Bistro Salad

Oh, I love this recipe. Can you fry an egg? Can you make a salad? Then you can make this lovely elegant number that is light and delicious and colorful. This is one of those dinners (and sometimes lunches) that I always have on call for those days when I have run out of clever ideas for what to make for dinner…or those nights when whatever clever idea I DID have on the menu just seems too exhausting.

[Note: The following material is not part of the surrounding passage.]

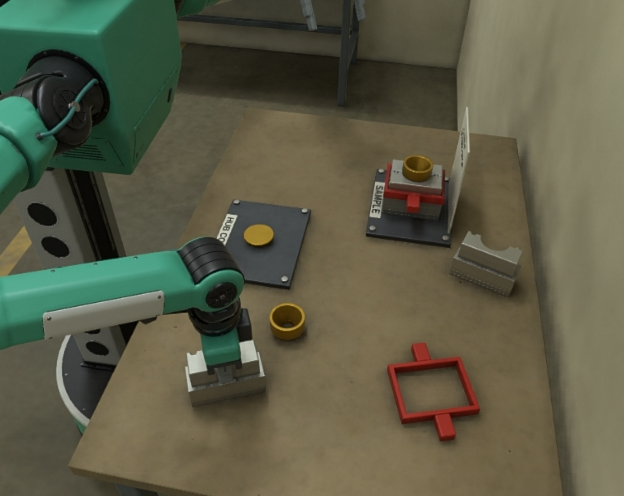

So here’s the scoop: you cook up a few pieces of bacon however you like to make it (I’m currently a fan of baking it in the oven, it’s fool-proof and a lot less messy than the stove). Mix up a quick and easy mustard dressing, which you toss with mixed up greens — your choice but personally I like romaine. Fry up as many eggs as you have people. Or poach them – whatever you like best. Then it goes like this: bed of salad, egg on top, chopped cooked bacon scattered over all, a little fresh ground pepper. If you cook the egg so that the yolk is not too firm, the egg will add to the dressing and you are in Bistro Salad Heaven.

If I have some French or Italian bread around, I will slice and toast it and spread it with whatever soft cheese I have in the fridge…or if not, a little butter will do. Arrange those artfully on the side of the plate and your lucky fellow diners will think you have been planning this meal for days.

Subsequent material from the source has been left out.